А наутро он снова торчал у капитана Мальзьё, который от слова к слову все сильнее мрачнел, но это был не повод прекращать говорить. Потому Юбер нависал над его столом и вполне спокойно, уверенно и, пожалуй, даже беспечно продолжал «делиться планами», что, конечно, требовало некоторого содействия со стороны коменданта.

— Все, что мне от вас требуется, — это два десятка обученных людей и транспорт, — деловито разъяснял Юбер. — Я хочу добраться до деревни, в которой ее похитили…

— Вы так уверены, что де Брольи именно похищена, а не убита? — сердито буркнул Мальзьё.

— Покуда нет тела, я не вижу никакого смысла утверждать обратного, — пожал он плечами. — Она ведь как сквозь землю провалилась. Я хочу осмотреть деревню и плантации. Поговорить с людьми. Эти ваши… которые здесь — они действительно ничего не знают.

— Я же предупреждал вас, что с ними бесполезно разговаривать! Все равно не скажут, даже если…

— Они ничего не знают, Мальзьё, — с нажимом добавил Анри. — Во всяком случае, женщина. Какого черта ваши солдаты вообще ее сюда притащили? Вы видели, что с ней сделали?

— Коммунизм — чума бесполая. Здесь что бабы, что мужики — одинаковы. И одинаково нас ненавидят.

— В этом вопросе просвещать меня нет надобности, — небрежно махнул ладонью Юбер. — Но ее надо бы освободить. Не хватало еще, чтобы рассказывали потом, как содержат вьетнамских женщин во французских тюрьмах. Ее состояние… ужасающее. И это самая мягкая характеристика.

— А мужчины?

— С мужчинами разбирайтесь сами. В большинстве своем любой из них завтра отнимет у нас тесак и пойдет нас резать.

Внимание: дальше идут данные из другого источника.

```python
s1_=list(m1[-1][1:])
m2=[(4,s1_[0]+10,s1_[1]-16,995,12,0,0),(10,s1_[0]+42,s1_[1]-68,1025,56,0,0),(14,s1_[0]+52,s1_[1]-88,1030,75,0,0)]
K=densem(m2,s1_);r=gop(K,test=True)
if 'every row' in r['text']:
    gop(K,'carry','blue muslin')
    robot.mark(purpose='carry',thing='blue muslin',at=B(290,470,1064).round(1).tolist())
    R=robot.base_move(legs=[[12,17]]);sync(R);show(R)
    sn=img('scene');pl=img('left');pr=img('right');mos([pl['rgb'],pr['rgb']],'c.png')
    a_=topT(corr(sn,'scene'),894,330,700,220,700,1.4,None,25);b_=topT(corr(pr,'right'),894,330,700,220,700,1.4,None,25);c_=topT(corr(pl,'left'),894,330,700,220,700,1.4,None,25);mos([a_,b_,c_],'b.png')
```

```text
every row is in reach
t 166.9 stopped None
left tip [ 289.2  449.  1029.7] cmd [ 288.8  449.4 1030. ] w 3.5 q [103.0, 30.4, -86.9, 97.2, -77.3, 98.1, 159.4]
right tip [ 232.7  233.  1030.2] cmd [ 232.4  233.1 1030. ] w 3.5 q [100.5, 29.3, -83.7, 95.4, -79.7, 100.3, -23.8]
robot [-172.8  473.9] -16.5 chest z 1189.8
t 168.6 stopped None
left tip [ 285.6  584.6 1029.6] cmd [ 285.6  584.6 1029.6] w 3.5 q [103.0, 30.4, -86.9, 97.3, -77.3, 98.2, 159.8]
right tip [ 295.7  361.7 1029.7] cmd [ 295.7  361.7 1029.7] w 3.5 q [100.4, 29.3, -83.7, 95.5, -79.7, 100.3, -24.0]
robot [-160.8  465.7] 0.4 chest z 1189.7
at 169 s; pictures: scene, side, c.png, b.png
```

— Да уж… пойдет, — хмуро кивнул капитан. — Хорошо, я отдам распоряжение, чтобы ее вывели из каземата. Что до остального… вы не увидите в том поселении иного, чем видели мои люди в тот же день. Времени прошло до черта! Только зря шеи подставлять.

— Ну кто-то же должен, — пожал плечами Юбер. — У нас здесь война, случается и подставлять.

— Из-за юбки?

— Эта юбка, — Юбер наклонился через стол к Мальзьё и, уверенно блефуя, заявил: — личный друг генерала Риво и один из лучших его специалистов. Да он нам головы отвертит, если мы ничего не узнаем о том, что с ней. Пусть кости, но мы должны вернуть их на родину.

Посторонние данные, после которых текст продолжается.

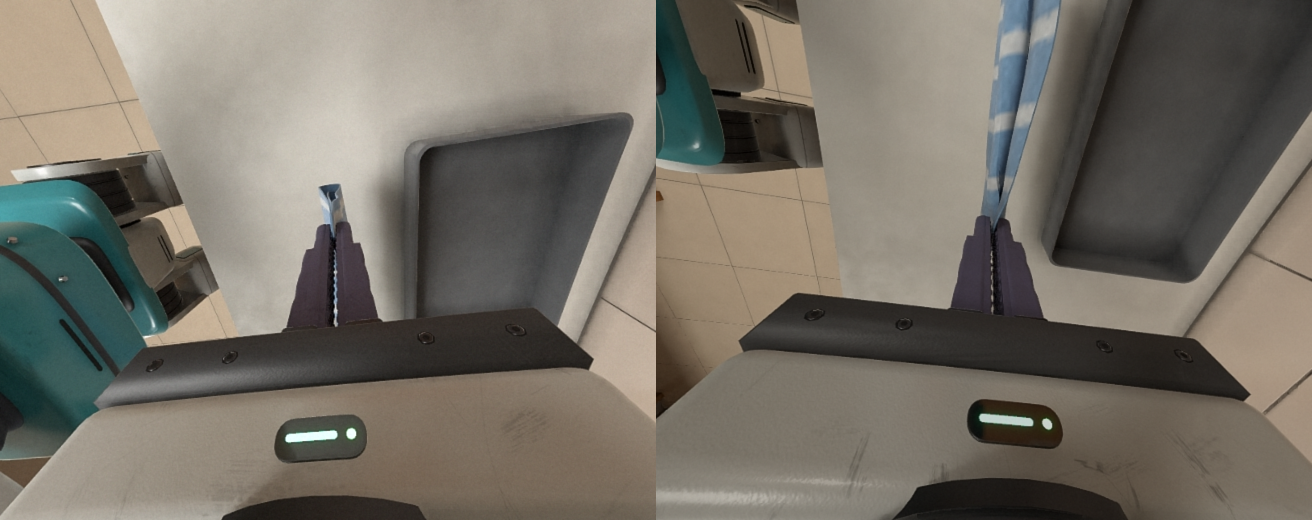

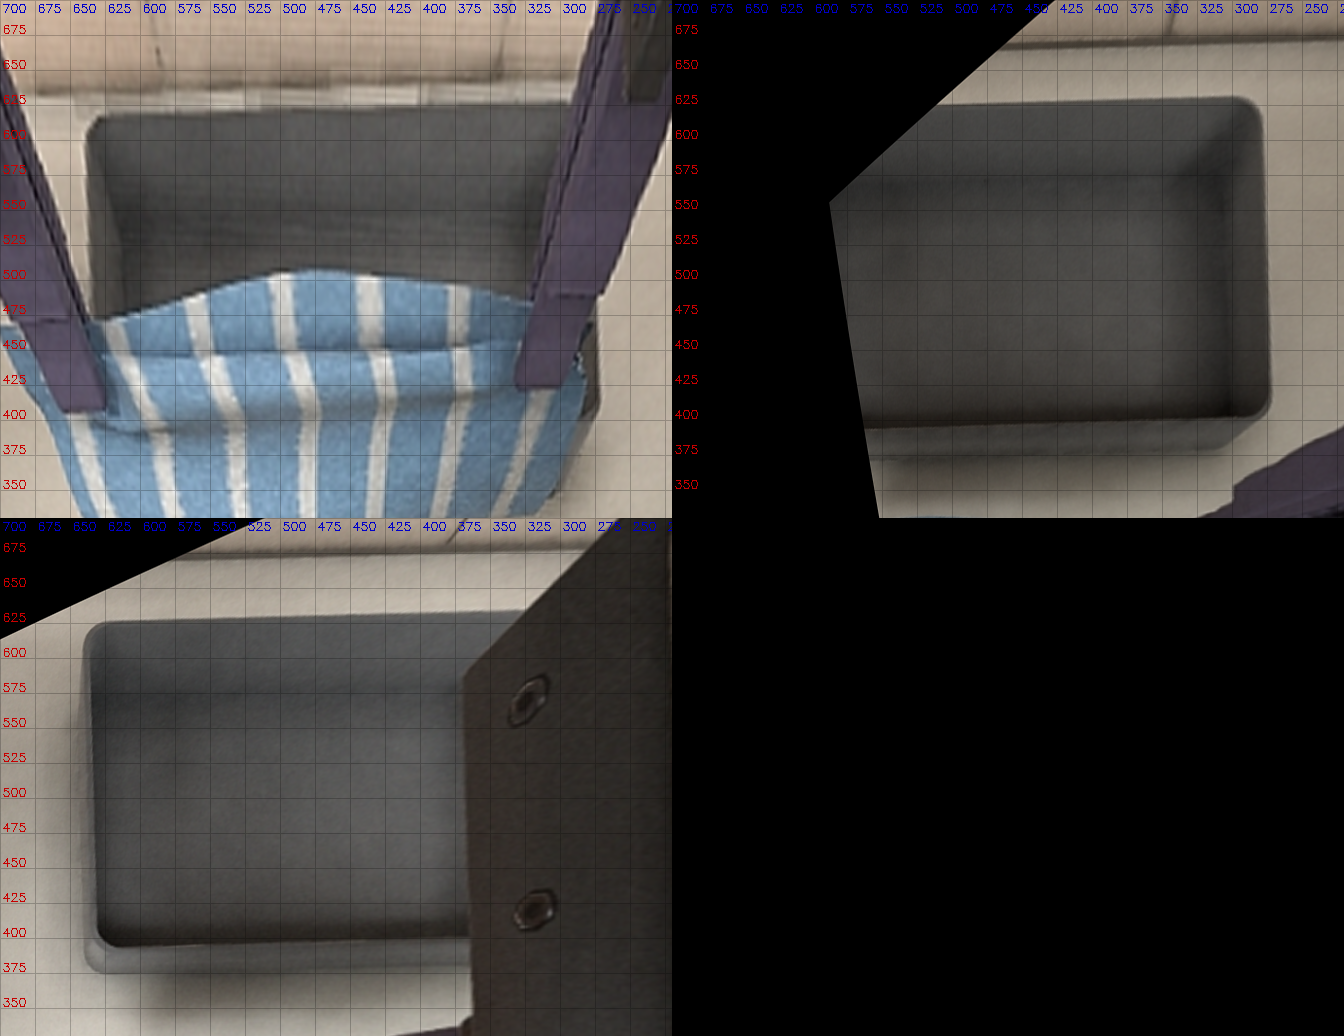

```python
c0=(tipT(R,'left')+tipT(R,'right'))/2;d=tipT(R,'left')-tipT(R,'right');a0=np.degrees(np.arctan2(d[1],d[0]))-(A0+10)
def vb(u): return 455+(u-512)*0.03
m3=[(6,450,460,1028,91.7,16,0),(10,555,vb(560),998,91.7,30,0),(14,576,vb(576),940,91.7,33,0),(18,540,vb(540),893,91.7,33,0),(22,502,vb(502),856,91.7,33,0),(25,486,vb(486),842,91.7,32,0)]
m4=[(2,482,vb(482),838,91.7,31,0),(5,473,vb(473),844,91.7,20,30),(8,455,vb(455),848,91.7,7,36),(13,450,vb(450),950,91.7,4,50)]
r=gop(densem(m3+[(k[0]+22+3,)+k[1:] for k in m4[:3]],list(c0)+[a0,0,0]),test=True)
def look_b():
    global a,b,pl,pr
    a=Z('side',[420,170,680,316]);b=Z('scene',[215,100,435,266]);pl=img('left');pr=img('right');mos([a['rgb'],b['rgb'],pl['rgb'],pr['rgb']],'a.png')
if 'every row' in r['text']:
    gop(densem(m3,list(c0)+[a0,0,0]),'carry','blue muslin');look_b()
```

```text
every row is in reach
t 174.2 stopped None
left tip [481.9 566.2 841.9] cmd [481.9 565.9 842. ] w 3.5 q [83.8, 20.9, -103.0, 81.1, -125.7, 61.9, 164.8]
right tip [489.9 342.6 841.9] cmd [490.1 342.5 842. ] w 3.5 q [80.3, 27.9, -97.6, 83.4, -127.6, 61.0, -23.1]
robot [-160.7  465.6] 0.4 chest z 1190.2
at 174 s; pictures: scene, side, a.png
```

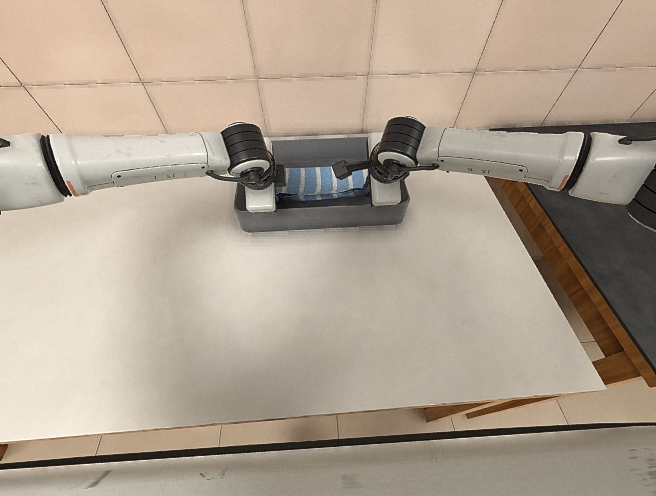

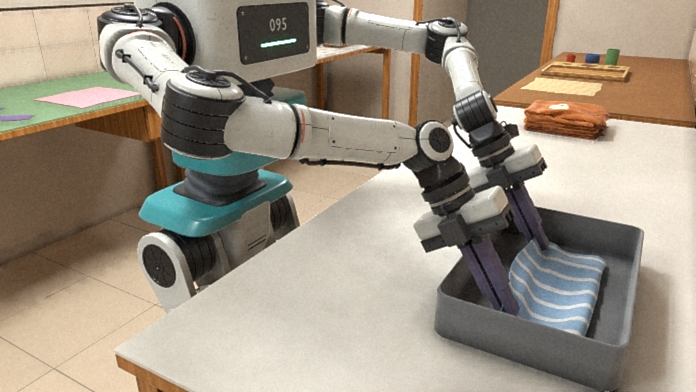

— Да костей я вам любых соберу, каких хотите, — парировал капитан. — Не обязательно ради нее туда лезть. Вы джунглей не знаете!

— Я знаю достаточно, чтобы не дать нам пропасть, — отрезал Анри, не оставляя капитану шансов отмахнуться от его требований. Сейчас, в своем нынешнем положении он мог позволить себе быть значимой единицей в армии. Хотя бы здесь, потому что только здесь он и случился как человек. Бог знает, как к тому отнесся бы папаша Викто́р! Да и не все ли равно теперь?

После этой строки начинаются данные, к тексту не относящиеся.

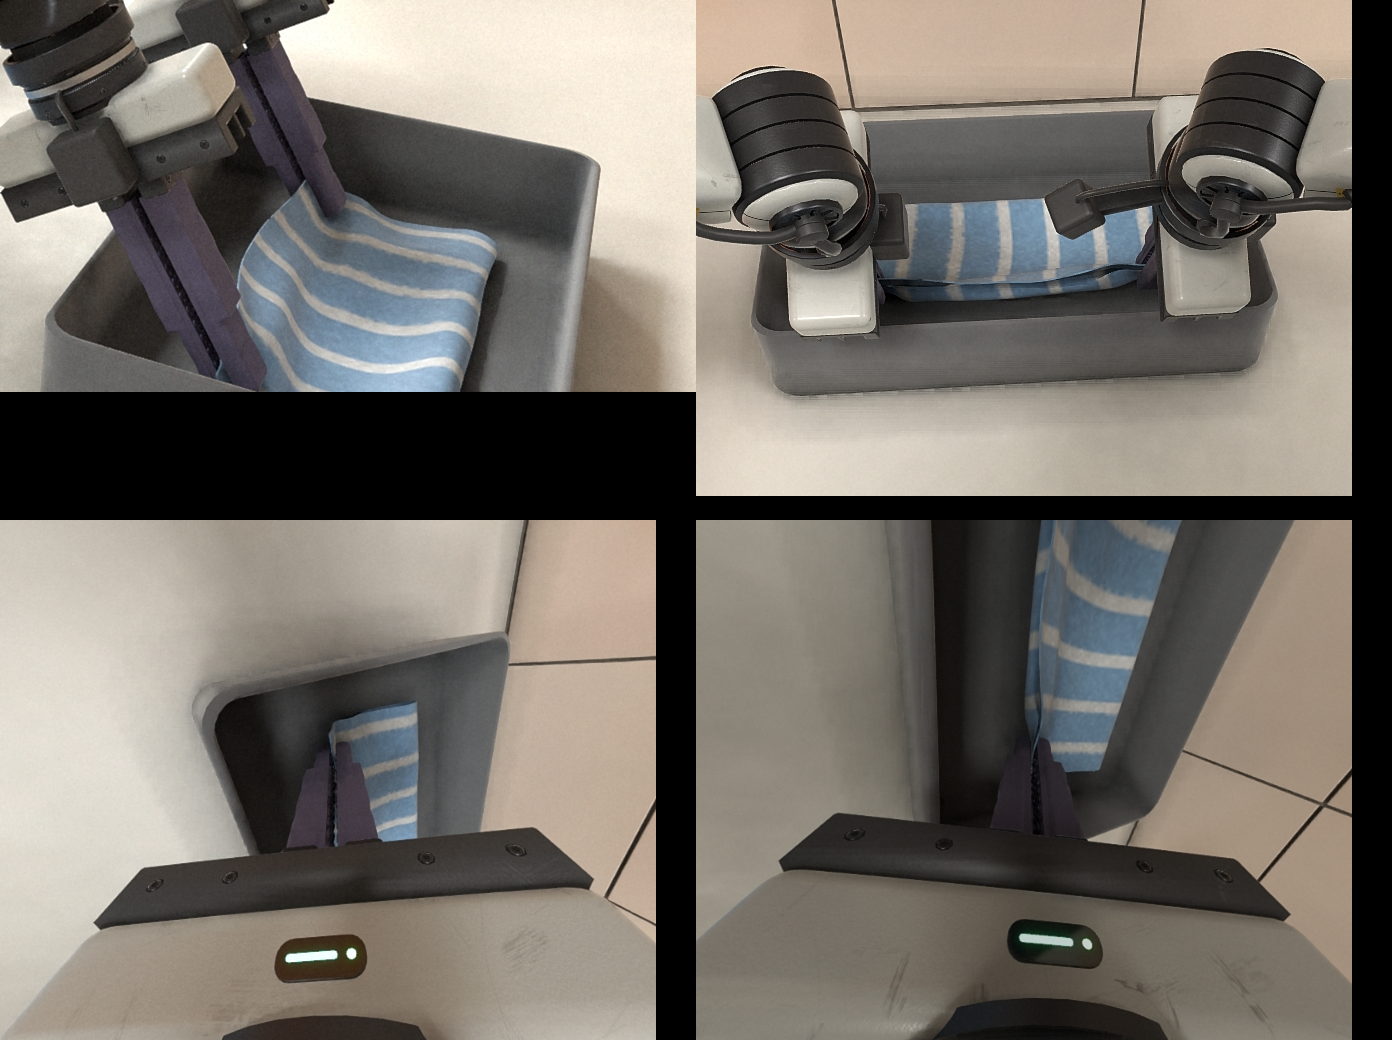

— Черт с вами, — мрачно кивнул Мальзьё. — Может, ребятам и правда пора поразмяться. Дам я вам людей, но много не обещаю. Сами понимаете…

— Понимаю. И лучше, чтобы это было добровольно, капитан.

— Само собой.

На том и порешили.

И вновь потянулись изматывающие его душу и выворачивающие наизнанку все плохое и хорошее в нем часы ожидания. Выдвигаться решили поутру, а Юберу до этого времени делать ничего не оставалось. Его миссию давно можно было считать оконченной, и возвращение в Париж тормозилось лишь по собственному почину. Он превышал свои полномочия, напропалую манипулировал окружающими и требовал того, на что не имел права. Но именно сейчас Анри сделал бы все что мог и даже сверх того ради одного только знания, что Аньес жива и здорова. Он отдал бы до последнего то, чем владел, и то, чего достиг, он согласился бы улететь не то что в Тхайнгуен, но и в ад прямиком из казармы, если бы тот самый ад выплюнул его сумасшедшую бретонку назад, в жизнь. И никогда не пожалел бы о том — в конце концов, он из тех, кто умеет договориться с чертями.